Is the public off the Australian team? Always – in November

If you wanted to publicly speculate on the idea that the Australian public is “off” the national men’s team, November is a very good time to do so – basically every year.

There has been much commentary in recent weeks, around Australia’s failed Twenty20 World Cup campaign and slim crowds for the context-free 50-over series against England, that the fans have not filed in because the team is unpopular.

Only 16,993 spectators were at the SCG on Saturday night, after 15,428 were at Adelaide Oval on Thursday.

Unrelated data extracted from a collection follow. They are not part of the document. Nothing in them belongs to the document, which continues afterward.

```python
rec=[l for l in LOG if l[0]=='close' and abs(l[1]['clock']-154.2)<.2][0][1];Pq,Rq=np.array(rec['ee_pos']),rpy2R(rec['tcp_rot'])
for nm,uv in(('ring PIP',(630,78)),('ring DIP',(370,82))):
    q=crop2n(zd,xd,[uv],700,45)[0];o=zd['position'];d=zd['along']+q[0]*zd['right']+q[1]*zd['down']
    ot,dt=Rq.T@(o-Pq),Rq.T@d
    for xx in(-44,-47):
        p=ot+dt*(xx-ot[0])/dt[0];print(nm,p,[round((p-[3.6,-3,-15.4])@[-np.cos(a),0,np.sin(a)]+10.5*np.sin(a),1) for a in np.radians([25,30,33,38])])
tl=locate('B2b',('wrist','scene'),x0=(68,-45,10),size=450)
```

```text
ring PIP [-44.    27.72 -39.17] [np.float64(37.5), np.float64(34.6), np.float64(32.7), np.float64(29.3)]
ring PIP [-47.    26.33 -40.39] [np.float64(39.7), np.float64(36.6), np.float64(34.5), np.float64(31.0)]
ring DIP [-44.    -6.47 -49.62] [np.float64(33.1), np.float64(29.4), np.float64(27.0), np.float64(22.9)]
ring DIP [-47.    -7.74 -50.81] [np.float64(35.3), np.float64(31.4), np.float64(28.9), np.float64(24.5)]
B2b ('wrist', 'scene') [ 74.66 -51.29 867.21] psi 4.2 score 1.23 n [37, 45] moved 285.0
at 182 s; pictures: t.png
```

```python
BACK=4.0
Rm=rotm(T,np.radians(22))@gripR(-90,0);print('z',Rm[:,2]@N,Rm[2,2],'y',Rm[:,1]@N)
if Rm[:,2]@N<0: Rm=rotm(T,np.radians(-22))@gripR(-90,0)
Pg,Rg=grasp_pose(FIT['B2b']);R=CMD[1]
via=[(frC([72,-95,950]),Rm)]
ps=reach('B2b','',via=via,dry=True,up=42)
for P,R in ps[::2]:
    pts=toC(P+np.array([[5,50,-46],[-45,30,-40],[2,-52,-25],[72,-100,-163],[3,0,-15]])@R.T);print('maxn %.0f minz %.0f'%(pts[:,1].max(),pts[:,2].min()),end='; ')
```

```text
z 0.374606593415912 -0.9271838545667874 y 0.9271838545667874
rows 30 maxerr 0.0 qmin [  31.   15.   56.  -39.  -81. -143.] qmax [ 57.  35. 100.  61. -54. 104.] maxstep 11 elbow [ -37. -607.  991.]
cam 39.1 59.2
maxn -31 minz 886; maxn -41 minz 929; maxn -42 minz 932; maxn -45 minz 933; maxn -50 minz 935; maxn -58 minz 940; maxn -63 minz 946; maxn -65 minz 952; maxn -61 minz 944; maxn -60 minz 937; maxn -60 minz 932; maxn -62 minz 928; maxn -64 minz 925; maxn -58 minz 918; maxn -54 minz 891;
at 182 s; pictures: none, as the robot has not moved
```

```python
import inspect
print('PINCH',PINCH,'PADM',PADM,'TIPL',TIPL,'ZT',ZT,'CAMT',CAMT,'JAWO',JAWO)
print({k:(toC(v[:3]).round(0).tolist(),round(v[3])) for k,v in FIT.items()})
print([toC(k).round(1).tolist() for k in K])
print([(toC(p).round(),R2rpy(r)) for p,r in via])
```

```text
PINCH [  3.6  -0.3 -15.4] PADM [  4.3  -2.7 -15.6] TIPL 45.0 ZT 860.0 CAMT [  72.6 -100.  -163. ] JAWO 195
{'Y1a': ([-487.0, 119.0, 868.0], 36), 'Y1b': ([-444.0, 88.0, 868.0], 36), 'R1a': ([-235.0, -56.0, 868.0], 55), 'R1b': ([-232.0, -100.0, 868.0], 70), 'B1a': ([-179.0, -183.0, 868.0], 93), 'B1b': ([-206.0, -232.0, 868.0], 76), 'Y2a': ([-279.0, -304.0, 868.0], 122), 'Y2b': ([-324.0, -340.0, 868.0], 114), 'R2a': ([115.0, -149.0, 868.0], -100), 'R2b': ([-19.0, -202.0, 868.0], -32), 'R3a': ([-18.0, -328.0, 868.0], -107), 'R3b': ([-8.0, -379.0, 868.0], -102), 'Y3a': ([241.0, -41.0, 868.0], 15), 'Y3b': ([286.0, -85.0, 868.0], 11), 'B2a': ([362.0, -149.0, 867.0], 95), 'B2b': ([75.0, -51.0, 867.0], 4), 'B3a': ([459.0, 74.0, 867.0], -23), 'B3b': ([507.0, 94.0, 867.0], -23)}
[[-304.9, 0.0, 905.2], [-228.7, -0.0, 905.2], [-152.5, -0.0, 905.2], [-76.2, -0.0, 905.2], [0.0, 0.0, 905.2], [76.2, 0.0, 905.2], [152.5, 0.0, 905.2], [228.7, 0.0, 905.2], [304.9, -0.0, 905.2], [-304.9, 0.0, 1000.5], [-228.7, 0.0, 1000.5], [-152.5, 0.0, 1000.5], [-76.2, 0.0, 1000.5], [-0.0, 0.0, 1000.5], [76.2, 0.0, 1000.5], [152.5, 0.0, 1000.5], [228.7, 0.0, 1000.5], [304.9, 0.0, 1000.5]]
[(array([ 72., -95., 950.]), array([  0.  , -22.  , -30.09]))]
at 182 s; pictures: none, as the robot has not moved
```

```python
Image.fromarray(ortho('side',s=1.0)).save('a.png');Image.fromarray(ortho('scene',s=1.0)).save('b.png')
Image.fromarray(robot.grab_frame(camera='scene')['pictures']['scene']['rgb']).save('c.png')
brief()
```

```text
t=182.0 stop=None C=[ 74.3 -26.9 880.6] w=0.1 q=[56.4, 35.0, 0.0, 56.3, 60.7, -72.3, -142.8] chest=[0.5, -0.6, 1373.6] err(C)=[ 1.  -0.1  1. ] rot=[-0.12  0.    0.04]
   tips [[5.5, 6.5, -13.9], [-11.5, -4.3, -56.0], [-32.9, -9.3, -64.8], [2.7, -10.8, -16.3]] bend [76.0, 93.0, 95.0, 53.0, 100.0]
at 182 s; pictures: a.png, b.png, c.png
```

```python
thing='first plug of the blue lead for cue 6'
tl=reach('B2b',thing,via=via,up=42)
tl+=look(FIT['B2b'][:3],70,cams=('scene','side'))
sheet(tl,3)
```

A similar crowd, in the 15-20,000 range, is likely for the MCG on Tuesday.

Sydney’s crowd was slim for the England one day game.Credit:AP

Among the voices raising concern about these sparse turnouts was that of Ian Healy, a Queensland Cricket board director as well as one of the nation’s finest wicketkeepers.

“Maybe we don’t win hard enough, we don’t fight hard enough when the chips are down, there’s less empathy for the players now because of their earnings,” Healy said on SEN this week. “When we’re dealing with a lack of empathy, we need to re-engage with the public better than we have.”

Healy, though, took part in a couple of Sydney Test matches when an all-conquering Australian side proved similarly unable to draw big crowds, at the very moment Mark Taylor’s team was inking its standing as world champions.

In 1995 and 1996, the Australian Cricket Board scheduled a pair of Test matches against Pakistan and the West Indies at the SCG in late November.

Taylor, Healy, Mark and Steve Waugh, Shane Warne, David Boon, Ricky Ponting and Glenn McGrath all featured in one or both matches.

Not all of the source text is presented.